Exatamente o quê, não sabia.
Somente sentia que a resposta estava na paleta,
Na guitarra, nas caixas e na pedaleira.
Buscava a todo custo manter seu objetivo,
Mesmo sem ninguém para lhe dar incentivo.
A coisa toda piorou até o ponto
Em que chegou a duvidar de seu próprio sonho
Ou da validade de sua estadia
Em um mundo/sociedade que lhe destruía.
Com o âmago mais que despedaçado,
Montou todo o equipamento no telhado
Decidindo externar tudo o que retera até então
Em uma derradeira e tresloucada criação.
Foi numa madrugada, a mais soturna,
Que seria composta aquela música.
A data? Em meu íntimo relembro:
A última noite de um deprimente Dezembro
Não existia letra, somente melodia
Oriunda da guitarra em profunda epifania.
O dedilhar melancólico ganhou a noite
Nota após nota, cada qual feito açoite
Auto-infligido à sua própria alma
Para que a dor saísse e inspirasse de volta.
O ar ficou carregado de tristeza
Conforme a canção adquiria mais e mais beleza;
A intensidade sonora foi se elevando
Memórias e lágrimas se acumulando
Nos olhos cujas íris estavam opacas
Devido às omissões, perdas, calúnias e falhas...

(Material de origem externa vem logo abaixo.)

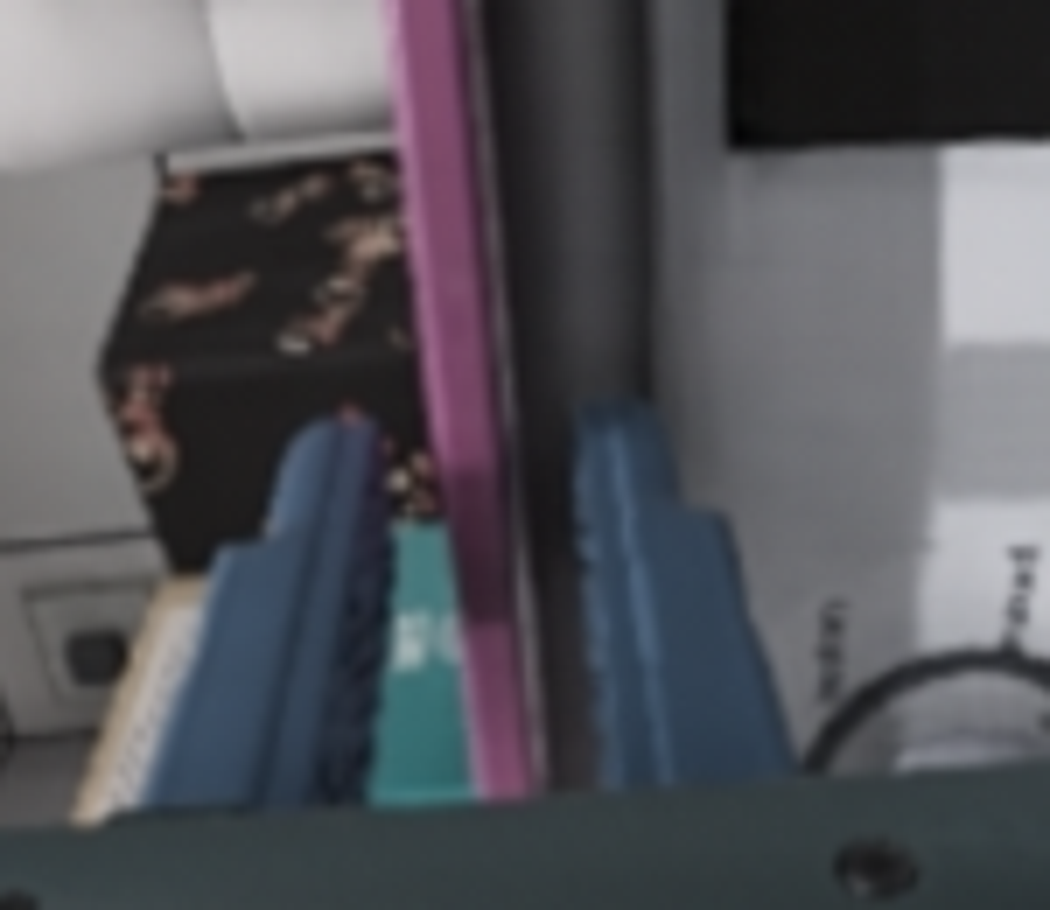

Quão louca e ferozmente tocava
Exprimindo desespero pela sofrível jornada!
Os braços já davam sinais de cansaço:
Tremiam, doíam, estavam um bagaço.
O suor pingava pelo rosto aflito;
Estava difícil para manter o ritmo.
Os dedos começaram a sangrar,
Não mais que as feridas no coração a carregar.
Continuou, mais e mais veloz,
O soluçar fazendo as vezes da voz.
Esfolamento profundo, excruciante
Como o desprezo e a solidão incessantes.
Como cada uma das zombarias.
Como todo o vazio, dia após dia...!
Todo aquela extensão de sentimentos,
Sobrepondo-se ao rigor dos ferimentos:
Alma depositada de modo pleno
Na música de acordes sangrentos .
O choro da guitarra ecoava longínquo,
Instilando pesar a cada ser o ouvindo.
Sentia que algo a mais estava para acontecer
Na medida em que seus tendões pareciam romper.

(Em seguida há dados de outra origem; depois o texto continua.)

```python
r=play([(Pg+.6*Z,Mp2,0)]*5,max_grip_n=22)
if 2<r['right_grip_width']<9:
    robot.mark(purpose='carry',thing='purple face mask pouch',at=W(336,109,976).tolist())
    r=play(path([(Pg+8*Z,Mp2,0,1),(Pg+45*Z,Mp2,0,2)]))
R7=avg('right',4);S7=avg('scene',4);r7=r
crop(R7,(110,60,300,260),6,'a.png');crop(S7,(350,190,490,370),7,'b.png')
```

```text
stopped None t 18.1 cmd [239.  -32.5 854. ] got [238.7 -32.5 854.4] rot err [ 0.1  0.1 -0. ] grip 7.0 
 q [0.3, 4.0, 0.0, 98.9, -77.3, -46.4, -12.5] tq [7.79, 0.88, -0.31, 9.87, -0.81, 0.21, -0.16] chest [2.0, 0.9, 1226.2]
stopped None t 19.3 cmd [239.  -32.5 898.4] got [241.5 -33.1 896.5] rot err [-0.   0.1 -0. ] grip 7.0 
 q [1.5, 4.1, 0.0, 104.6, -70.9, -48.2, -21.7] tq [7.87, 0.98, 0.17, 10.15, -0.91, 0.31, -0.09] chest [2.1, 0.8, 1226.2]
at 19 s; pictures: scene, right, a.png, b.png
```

"PARA! NÃO DÁ MAIS!", o corpo implorava.
Ignorava, se machucava... Tocava, tocava, TOCAVA!
Então, quando o solo atingiu seu apogeu,
Algo sem quaisquer precedentes ocorreu:
Música e artista ultrapassaram os limites
Do que cogitamos natural e do que existe
E naquele instante de angústia máxima,
Cada ser vivo a seu modo expeliu uma lágrima
Tocados por uma lamúria coletiva
Inexplicável, insuportável, desmedida.
O término da canção foi abrupto
Pois quem a tocava sofrera um mal súbito:
Funesto e justificável pagamento
Por tamanha performance sob o firmamento...
Dessa parte não tenho certeza, reconheço.
Mas gosto dela, então conto assim mesmo:
Dizem que na medida em que tudo findava
E a Morte sua alma lentamente levava,
Para seu orgulho acabou descobrindo
Que, ao contrário do resto, Ela estava sorrindo...
Acredite se quiser: esta é a história verdadeira
Por trás da Noite da Canção Derradeira.
E se não lhe servir de prova do evento
Junto com essa foto do local do sepultamento,
Ali estão a guitarra com sangue e o resto do equipamento.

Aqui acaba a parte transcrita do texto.